C’est alors que les plus chefs des grands chefs des petits chefs se disent entre eux : nous devons riposter, nous devons contre-attaquer, nous devons nous imposer, nous devons gagner et l’emporter. Comment ? En accroissant le rythme de notre propagande. En intensifiant notre force dans les réseaux. En écrasant les importuns et les pessimistes. En utilisant notre armée. Quelle armée ? Mais l’ensemble de l’armée bureaucratique qui nous permet de diriger, avec une main de fer dans un gant de velours, nos administrés. Travaillons au corps tous les fonctionnaires pour que ceux-ci, intéressés subitement au projet, déploient leur bonne parole vers la Cité et disent à tous ceux qu’ils rencontrent à quel point le Valais serait bénéficiaire des largesses de la Confédération et du CIO. A quel point le Valais est à même de créer des championnes capables de s’imposer lors de la descente olympique le 14 février 2026. A quel point même le Valais est à même de soigner la corruption endémique du CIO. A quel point peut-être, grâce au Valais, il n’y aura plus du tout de drogue dans le ski fond. Un pas de plus, et on devine que nous serons prêts, plus tard, à organiser les Jeux d’été !
Les bureaucrates, c’est-à-dire les fonctionnaires qui ne réfléchissent pas et qui obéissent sans penser, n’ont pas pour habitude de vie de s’opposer aux injonctions venant d’en haut. Ils se plaisent plutôt à faire des courbettes, à soigner leurs baise-main et à saliver lorsqu’un important fait semblant de s’intéresser à eux.
Il faut espérer, comme je le crois, que l’employé d’Etat de chez nous a encore le goût du service public, et sait faire la distinction entre le bien public et les intérêts privés. J’ai dans l’idée que les fonctionnaires valaisans ne sont pas comparables aux organes de Bagnes et qu’ils sauront, dans le secret des urnes, s’interroger sur leur rôle de citoyens responsables. Ils ne voudront alors pas être comparés, même indirectement, à ces hommes qui ont accepté des passe-droits criminels dans le Verbiergate et dans la construction du parking des Marais-Verts à Verbier.

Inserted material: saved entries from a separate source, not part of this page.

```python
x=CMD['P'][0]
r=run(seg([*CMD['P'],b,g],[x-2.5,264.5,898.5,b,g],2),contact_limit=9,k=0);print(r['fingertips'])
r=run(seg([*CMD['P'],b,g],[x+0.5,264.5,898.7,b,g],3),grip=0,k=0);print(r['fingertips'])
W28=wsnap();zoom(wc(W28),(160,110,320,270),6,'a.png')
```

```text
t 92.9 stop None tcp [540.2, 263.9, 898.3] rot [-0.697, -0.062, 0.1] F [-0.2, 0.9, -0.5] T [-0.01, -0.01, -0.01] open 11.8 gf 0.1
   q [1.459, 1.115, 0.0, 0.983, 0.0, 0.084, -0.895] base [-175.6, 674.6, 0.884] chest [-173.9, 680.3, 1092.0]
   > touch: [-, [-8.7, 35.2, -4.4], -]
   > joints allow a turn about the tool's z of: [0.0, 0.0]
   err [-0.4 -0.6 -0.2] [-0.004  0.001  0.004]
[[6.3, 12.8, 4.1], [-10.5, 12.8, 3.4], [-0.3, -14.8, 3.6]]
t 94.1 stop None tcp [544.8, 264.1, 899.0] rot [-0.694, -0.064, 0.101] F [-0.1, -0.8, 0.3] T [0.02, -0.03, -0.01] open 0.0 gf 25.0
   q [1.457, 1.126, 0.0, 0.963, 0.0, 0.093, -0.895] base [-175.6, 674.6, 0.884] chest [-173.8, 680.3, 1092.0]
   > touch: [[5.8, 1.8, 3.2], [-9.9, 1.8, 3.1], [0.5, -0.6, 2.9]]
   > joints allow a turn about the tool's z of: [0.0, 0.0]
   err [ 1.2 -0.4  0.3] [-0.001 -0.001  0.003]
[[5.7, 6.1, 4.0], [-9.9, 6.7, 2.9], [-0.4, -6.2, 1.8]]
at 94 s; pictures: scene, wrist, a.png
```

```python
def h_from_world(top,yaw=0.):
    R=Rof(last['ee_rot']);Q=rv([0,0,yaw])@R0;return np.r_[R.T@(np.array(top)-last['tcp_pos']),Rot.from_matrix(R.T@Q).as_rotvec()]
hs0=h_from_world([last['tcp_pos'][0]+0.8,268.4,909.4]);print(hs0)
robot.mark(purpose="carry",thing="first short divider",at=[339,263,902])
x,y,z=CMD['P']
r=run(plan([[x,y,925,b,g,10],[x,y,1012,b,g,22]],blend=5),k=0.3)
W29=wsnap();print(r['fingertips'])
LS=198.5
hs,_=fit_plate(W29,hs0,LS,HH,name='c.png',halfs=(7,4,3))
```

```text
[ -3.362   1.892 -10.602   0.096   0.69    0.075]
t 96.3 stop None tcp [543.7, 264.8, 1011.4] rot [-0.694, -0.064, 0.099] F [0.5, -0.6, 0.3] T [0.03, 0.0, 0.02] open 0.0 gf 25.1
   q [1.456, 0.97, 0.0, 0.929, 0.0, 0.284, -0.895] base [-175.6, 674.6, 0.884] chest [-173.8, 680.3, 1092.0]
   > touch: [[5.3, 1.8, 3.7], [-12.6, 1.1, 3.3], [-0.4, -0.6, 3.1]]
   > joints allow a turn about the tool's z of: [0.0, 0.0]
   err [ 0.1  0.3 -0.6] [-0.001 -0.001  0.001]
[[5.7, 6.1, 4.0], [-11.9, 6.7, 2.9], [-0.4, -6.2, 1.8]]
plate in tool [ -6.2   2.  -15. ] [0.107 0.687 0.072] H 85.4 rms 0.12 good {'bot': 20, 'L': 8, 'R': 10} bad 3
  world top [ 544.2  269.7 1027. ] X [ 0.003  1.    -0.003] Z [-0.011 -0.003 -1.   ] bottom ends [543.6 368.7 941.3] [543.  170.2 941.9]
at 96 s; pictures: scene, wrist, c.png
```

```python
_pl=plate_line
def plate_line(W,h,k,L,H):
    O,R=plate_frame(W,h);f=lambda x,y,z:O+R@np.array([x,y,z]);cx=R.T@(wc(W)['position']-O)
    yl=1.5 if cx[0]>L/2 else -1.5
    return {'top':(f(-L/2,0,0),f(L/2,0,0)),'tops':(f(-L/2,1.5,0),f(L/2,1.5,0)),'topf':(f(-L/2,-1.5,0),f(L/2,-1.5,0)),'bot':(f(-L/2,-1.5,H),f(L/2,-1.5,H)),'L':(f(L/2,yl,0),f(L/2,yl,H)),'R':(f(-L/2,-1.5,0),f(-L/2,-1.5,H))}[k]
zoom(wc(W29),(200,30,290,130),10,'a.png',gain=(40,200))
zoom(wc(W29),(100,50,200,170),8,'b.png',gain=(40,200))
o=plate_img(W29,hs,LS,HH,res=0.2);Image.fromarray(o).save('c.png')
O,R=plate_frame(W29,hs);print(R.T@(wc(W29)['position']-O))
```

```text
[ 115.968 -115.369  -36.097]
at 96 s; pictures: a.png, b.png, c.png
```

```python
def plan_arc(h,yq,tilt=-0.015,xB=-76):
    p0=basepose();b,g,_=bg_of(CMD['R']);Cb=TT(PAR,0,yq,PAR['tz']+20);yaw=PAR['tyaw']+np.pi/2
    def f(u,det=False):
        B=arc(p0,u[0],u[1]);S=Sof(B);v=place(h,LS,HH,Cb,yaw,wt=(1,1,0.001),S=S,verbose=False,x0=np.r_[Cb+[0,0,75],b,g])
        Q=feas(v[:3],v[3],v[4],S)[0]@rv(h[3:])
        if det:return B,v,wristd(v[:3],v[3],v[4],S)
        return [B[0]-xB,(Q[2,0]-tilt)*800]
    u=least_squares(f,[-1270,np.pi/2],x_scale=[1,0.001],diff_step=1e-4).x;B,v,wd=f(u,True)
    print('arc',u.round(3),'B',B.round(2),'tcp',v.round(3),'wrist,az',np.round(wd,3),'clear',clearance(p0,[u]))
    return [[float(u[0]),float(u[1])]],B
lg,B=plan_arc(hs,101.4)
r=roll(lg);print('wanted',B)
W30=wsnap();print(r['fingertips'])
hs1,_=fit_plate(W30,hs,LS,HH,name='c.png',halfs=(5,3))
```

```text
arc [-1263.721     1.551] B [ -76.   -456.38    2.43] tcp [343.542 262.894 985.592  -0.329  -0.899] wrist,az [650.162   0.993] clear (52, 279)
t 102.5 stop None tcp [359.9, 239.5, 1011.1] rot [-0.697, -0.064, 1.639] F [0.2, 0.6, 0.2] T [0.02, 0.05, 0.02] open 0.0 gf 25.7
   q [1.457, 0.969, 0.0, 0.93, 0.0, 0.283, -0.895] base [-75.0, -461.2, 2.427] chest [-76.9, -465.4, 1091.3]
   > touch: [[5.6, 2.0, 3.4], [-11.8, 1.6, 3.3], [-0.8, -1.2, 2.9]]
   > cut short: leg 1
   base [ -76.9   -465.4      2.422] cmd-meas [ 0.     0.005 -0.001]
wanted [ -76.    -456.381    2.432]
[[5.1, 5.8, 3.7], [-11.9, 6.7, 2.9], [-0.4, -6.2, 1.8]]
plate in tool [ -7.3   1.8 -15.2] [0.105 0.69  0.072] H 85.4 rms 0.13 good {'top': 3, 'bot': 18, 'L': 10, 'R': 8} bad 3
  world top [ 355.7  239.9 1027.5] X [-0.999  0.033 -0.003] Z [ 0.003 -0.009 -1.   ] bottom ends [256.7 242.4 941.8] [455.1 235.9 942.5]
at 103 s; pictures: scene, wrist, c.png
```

Plus tard, il faudra s’interroger sur la facilité avec laquelle Christian Constantin a pu s’immiscer dans les réseaux publics, en sa qualité d’entrepreneur privé, et convaincre jusqu’aux plus dominants, de le suivre vers le gouffre profond des Jeux Olympiques, marqué par la présence d’une corruption massive en son sein, de privilèges ouatés accordés à quelques illuminés et de prévarications secrètes couvertes par la lâcheté du monde des seigneurs.
Quelque vingt ans après l’échec de Torino, Sion est confronté à son histoire. Finalement, la vraie fierté valaisanne ne serait-elle pas de dire NON au CIO, comme le ferait la belle Marguerite que Simon le vaillant a rejeté à trois reprises, lui préférant successivement Sonia, Alexandra et Martina ? Sion a voulu dans le passé, avec ferveur, devenir Ville Olympique. Les membres du CIO ont compté leurs sous et nous ont dit NON. Pourquoi donc aujourd’hui donner notre accord à ce projet, alors que dans l’intervalle notre coconctracant lausannois a dérivé au-delà du raisonnable, à l’exemple de ce Haut-Valaisan célèbre mais que l’histoire aura bien de la peine à embellir, Sepp Blatter.
Il y a plus peut-être : l’appareil d’Etat, les gouvernants de chez nous, pour des raisons qui leur appartiennent, ont choisi de suivre le choucroutier du CERM, l’incendiaire du Matterhorn, l’empereur du coup de pied aux fesses, le prédateur des sols de la plaine, l’amoureux transi de Christophe Spahr, et de se lancer dans une campagne publique en prenant fait et cause pour le projet olympique, avec des moyens surréalistes; comment jugeraient-ils une victoire « démocratique », à la sauvette, dans les urnes ?
Le Valais mérite mieux. Sion mérite mieux. Nos enfants méritent mieux.
Bonjour à tous ceux qui ne craindront pas de dire NON le 10 juin 2018 !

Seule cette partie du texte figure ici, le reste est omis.